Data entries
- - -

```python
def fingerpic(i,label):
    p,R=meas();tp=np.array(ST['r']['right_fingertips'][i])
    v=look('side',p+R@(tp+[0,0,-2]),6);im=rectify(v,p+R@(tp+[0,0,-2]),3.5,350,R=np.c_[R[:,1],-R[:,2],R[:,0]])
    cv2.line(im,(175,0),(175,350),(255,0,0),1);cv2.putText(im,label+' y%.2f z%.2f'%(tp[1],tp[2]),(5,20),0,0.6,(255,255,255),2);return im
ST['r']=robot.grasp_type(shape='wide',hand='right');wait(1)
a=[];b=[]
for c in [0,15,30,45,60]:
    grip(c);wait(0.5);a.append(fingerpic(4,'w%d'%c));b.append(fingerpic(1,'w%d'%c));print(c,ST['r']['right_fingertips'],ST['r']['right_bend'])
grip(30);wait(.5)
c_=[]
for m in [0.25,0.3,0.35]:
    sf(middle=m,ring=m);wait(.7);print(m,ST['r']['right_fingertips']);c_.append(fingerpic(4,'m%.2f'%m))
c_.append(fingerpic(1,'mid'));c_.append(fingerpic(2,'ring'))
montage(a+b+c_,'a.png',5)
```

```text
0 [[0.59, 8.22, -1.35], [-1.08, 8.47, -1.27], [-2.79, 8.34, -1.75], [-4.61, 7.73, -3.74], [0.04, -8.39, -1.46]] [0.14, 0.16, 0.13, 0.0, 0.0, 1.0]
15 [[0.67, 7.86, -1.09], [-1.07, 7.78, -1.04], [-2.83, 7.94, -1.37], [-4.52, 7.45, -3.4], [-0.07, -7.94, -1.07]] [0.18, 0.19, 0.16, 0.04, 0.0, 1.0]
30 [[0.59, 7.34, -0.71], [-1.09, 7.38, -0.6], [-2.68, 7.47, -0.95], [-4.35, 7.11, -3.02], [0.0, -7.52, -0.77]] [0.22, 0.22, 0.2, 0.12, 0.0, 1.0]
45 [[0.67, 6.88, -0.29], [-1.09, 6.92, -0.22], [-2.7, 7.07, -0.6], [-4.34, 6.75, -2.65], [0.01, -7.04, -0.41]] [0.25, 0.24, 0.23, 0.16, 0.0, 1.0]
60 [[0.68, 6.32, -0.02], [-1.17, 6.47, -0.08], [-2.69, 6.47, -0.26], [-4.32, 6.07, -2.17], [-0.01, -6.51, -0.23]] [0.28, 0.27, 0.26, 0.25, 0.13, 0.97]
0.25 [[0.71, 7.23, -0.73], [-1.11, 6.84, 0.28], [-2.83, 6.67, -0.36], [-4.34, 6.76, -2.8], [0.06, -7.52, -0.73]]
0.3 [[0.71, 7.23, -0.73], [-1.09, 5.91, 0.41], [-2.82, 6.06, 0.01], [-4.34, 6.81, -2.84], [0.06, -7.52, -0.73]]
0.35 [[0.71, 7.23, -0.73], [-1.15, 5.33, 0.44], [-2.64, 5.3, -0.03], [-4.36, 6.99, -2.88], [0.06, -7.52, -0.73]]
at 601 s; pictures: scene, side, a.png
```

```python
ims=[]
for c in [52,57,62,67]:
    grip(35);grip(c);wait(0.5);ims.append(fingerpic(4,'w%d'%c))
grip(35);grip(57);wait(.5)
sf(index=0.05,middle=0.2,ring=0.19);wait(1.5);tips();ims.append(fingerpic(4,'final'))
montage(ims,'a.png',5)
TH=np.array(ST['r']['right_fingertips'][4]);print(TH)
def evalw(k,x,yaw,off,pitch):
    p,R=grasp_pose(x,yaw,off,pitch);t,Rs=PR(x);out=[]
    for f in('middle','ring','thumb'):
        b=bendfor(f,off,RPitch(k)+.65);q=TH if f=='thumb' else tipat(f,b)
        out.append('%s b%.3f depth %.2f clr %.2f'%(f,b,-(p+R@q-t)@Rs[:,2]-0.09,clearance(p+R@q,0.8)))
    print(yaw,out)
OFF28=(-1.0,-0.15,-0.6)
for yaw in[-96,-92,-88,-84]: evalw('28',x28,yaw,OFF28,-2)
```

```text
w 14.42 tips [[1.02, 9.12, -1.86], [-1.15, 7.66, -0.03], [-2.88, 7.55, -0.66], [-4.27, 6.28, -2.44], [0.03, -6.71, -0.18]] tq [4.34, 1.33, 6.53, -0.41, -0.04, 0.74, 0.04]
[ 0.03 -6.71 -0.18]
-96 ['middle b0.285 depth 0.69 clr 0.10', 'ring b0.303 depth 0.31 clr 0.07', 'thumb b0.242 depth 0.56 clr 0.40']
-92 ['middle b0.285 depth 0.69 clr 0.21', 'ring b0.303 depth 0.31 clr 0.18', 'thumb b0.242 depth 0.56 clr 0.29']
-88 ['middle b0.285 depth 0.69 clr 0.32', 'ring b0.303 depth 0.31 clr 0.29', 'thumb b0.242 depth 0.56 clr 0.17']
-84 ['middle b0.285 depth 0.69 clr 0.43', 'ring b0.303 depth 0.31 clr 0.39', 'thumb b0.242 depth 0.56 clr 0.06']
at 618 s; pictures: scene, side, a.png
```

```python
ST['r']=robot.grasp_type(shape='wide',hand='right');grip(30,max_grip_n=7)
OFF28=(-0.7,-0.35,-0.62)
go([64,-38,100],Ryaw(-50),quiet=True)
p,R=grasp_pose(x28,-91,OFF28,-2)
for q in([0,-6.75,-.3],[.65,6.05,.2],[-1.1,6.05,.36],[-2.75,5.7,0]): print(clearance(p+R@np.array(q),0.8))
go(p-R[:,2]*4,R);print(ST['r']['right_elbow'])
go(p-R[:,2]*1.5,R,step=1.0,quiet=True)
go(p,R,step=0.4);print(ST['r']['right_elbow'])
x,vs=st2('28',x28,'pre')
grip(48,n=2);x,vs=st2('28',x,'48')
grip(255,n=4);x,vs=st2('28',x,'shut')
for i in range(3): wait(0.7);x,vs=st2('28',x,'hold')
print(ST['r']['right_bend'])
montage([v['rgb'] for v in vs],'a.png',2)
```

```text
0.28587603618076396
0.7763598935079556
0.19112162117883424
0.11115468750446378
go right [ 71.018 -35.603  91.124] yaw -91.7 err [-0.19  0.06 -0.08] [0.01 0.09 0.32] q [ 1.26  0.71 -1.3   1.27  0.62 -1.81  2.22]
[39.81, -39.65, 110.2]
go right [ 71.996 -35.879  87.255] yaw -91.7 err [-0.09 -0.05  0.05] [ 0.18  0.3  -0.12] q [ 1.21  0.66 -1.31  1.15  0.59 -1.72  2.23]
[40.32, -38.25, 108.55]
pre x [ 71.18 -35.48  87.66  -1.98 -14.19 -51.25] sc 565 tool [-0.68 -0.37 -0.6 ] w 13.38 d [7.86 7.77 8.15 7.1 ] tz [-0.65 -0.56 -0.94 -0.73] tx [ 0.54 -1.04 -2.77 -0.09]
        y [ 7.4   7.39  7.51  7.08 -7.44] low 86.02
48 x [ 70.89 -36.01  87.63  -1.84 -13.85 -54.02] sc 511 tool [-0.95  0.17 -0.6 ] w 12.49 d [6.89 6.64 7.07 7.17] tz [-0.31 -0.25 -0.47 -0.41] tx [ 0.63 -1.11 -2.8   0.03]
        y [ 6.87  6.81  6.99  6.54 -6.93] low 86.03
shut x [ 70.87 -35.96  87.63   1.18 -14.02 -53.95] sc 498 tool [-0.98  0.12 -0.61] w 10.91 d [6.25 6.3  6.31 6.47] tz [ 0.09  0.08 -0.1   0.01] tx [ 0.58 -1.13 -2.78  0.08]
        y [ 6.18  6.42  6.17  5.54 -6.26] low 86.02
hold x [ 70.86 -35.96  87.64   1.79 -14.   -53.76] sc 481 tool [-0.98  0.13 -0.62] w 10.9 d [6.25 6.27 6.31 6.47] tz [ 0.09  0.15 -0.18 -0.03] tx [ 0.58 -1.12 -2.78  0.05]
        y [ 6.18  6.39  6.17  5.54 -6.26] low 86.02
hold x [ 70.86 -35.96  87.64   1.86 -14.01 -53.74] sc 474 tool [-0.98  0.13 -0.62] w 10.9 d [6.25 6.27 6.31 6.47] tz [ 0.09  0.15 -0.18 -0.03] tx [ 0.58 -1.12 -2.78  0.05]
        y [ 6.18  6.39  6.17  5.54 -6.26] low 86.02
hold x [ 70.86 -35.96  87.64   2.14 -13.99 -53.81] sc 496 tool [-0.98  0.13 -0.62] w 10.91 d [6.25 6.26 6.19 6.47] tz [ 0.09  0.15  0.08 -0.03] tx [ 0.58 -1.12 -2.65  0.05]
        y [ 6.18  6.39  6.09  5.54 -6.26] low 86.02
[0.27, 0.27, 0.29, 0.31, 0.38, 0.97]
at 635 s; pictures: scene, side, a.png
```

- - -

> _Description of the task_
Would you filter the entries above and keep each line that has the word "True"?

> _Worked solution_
go([64,-38,100],Ryaw(-50),quiet=True)
go(p-R[:,2]*1.5,R,step=1.0,quiet=True)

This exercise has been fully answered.